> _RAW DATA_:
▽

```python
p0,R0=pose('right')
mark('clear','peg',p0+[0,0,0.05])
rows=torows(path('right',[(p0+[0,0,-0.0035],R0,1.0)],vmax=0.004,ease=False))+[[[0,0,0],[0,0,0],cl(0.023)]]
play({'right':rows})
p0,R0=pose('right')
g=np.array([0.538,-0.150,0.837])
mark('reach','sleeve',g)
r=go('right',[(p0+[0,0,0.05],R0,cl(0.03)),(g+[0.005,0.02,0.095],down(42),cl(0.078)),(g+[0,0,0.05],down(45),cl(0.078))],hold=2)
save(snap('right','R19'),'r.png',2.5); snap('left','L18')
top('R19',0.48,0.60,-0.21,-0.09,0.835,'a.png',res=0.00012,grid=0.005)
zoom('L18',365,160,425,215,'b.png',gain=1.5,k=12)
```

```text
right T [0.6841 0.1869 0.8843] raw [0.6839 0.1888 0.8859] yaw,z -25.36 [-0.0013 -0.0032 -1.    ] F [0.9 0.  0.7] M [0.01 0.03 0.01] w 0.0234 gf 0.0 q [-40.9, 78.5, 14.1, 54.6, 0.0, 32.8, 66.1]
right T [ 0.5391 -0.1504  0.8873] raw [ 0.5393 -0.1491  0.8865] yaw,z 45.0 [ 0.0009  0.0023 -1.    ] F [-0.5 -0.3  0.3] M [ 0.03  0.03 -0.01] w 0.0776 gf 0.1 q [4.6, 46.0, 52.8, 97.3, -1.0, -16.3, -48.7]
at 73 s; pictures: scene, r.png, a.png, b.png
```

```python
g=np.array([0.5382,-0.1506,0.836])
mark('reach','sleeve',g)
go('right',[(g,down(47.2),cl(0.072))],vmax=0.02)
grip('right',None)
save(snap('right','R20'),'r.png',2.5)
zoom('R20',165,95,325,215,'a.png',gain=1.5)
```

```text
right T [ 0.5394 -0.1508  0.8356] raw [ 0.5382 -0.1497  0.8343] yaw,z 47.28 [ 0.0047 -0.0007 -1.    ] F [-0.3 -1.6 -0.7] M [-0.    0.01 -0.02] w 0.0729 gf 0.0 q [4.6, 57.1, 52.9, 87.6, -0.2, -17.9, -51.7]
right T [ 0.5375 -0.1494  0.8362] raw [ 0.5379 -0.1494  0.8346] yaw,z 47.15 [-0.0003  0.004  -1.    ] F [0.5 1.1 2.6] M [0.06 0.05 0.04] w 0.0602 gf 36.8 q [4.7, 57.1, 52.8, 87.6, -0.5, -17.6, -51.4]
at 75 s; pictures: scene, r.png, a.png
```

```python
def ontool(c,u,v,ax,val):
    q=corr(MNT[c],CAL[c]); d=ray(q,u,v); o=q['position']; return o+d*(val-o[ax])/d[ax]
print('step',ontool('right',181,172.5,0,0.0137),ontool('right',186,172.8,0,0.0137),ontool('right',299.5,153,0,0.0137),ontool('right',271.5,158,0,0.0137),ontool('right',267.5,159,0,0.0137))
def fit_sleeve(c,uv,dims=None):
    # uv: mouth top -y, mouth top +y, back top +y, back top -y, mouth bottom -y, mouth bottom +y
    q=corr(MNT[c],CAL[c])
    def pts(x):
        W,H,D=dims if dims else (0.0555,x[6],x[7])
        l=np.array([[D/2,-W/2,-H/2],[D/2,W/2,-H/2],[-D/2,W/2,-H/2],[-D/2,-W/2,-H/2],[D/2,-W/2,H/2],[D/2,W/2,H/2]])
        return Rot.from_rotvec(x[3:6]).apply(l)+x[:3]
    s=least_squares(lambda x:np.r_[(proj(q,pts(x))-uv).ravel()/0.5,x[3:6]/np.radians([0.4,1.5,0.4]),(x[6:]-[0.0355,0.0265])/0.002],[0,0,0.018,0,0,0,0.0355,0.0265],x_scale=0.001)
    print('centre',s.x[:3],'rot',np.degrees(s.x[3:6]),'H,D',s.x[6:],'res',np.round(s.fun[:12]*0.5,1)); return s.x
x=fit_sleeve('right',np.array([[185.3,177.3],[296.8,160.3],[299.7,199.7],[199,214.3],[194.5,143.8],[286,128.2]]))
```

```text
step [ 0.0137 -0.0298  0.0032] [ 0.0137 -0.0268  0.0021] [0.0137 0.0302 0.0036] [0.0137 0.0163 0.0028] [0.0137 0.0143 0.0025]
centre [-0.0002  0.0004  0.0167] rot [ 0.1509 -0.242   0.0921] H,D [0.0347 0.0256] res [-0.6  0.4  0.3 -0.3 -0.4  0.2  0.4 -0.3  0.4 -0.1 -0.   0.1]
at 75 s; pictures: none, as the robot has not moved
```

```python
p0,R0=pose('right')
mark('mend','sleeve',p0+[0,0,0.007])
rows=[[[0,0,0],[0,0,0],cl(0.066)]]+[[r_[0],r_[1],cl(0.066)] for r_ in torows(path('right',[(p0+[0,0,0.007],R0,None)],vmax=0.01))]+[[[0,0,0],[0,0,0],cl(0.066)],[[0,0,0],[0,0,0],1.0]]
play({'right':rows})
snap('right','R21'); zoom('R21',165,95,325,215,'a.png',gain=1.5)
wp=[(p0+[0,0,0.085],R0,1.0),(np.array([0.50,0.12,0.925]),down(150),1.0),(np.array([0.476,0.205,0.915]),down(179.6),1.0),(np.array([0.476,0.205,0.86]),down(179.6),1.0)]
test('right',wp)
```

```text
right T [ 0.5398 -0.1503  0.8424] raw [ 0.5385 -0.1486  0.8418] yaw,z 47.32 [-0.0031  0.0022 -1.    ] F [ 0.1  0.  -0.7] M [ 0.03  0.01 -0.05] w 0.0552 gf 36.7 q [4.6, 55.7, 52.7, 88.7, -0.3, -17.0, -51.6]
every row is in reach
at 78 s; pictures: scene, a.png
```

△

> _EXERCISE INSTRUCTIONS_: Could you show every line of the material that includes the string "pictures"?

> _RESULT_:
at 73 s; pictures: scene, r.png, a.png, b.png
at 75 s; pictures: scene, r.png, a.png
at 75 s; pictures: none, as the robot has not moved
at 78 s; pictures: scene, a.png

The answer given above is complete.